Air pollution is believed to have contributed to seven per cent of deaths in Redbridge, according to new figures showing the borough to be one of the worst in outer-London.
Public Health England (PHE) last week published a report outlining, for the first time, the effects of the borough’s air quality – including shortening the time residents can expect to live.
The figures from 2010 illustrate the effects of long-term exposure to man-made particles less than 2.5 microns in diameter.
A total of 123 people in Redbridge lost their lives as a result of pollution that year, it is believed.
Neighbouring Waltham Forest has the highest percentage of deaths attributed to pollution at 7.3 per cent.
In February the Department for Environment and Rural Affairs revealed that the A406, which runs through South Woodford and Waltham Forest, emits the 24th highest level of nitrogen dioxide in the country.

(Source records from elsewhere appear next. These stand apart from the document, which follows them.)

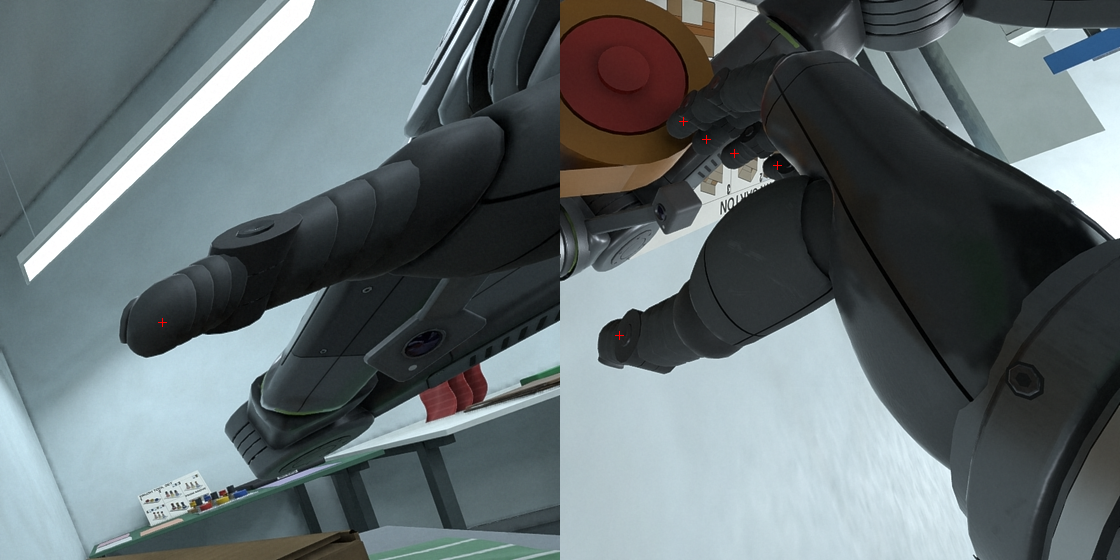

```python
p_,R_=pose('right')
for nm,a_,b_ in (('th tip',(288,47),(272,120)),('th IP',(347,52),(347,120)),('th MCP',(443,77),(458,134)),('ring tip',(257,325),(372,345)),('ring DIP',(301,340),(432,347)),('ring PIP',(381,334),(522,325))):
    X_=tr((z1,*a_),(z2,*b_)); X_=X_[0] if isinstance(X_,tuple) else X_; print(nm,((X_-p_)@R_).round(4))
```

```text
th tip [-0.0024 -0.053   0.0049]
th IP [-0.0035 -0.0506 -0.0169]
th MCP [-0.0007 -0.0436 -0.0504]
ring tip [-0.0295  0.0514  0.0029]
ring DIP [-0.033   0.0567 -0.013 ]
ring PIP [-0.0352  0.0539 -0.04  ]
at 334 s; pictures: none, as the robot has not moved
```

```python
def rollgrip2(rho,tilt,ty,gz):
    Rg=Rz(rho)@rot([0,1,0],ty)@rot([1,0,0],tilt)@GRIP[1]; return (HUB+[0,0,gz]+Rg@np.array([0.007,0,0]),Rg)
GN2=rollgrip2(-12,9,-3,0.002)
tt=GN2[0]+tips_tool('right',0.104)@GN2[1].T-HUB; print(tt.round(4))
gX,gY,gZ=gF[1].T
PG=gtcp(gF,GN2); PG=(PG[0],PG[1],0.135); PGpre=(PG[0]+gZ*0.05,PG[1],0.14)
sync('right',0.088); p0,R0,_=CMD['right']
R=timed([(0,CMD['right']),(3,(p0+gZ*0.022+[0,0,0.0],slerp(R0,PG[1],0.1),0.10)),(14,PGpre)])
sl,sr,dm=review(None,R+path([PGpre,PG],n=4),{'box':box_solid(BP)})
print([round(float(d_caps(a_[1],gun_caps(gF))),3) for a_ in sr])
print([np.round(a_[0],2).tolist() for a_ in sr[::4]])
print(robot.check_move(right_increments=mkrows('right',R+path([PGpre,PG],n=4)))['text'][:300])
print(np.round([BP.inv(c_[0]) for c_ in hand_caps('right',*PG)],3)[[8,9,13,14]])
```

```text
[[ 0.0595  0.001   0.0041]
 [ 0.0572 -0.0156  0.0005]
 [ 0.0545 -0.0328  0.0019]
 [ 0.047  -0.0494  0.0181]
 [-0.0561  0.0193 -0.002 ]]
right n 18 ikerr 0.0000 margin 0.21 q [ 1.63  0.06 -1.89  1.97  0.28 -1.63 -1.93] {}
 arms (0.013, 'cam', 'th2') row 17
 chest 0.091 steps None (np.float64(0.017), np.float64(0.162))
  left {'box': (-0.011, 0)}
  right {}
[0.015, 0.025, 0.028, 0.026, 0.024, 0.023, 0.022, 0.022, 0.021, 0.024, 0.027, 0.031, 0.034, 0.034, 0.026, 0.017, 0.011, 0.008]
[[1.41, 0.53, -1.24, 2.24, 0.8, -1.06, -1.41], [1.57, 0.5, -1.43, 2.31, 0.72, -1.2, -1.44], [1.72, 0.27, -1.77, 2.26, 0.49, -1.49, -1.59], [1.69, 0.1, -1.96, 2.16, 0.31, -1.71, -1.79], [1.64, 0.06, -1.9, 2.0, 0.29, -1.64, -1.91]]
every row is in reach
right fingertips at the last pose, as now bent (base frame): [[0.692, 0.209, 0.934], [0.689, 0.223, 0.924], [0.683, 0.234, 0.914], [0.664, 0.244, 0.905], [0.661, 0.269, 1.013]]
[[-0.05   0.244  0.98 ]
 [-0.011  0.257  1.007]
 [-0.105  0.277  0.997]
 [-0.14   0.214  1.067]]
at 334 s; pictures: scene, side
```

PHE says its study focuses on exposure over many years, rather than exposure to short-term levels of high pollution such as those witnessed earlier this month.

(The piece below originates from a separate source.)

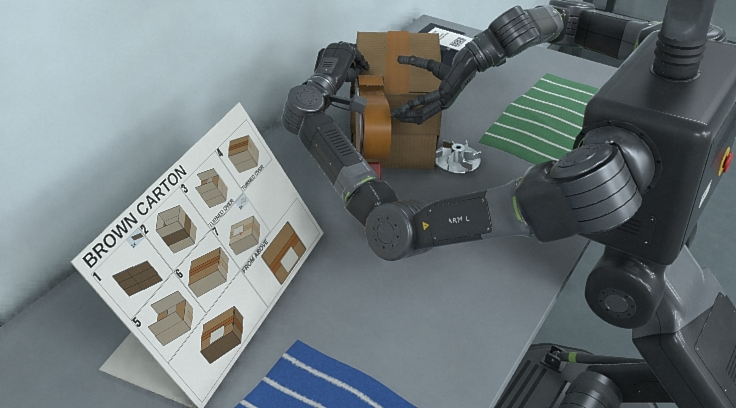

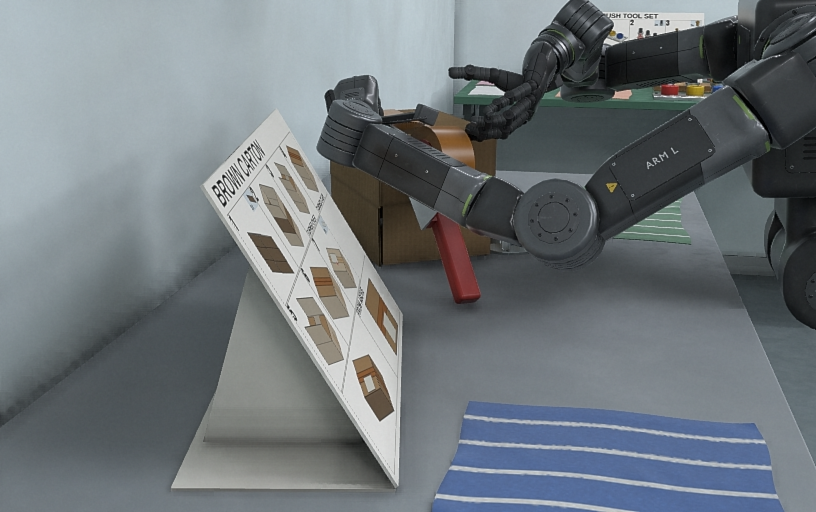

But it did say that the effects of short-term exposure can include death and the worsening of lung function and asthma.
Dr Paul Cosford, director of health protection and medical director at PHE, said: “Policies that encourage a shift from motorised transport to walking and cycling would be expected to reduce total vehicle emissions, including particulate pollution.
“Local authorities could also consider other measures to improve air quality, such as implementing low emission strategies as well as the appropriate design of green spaces."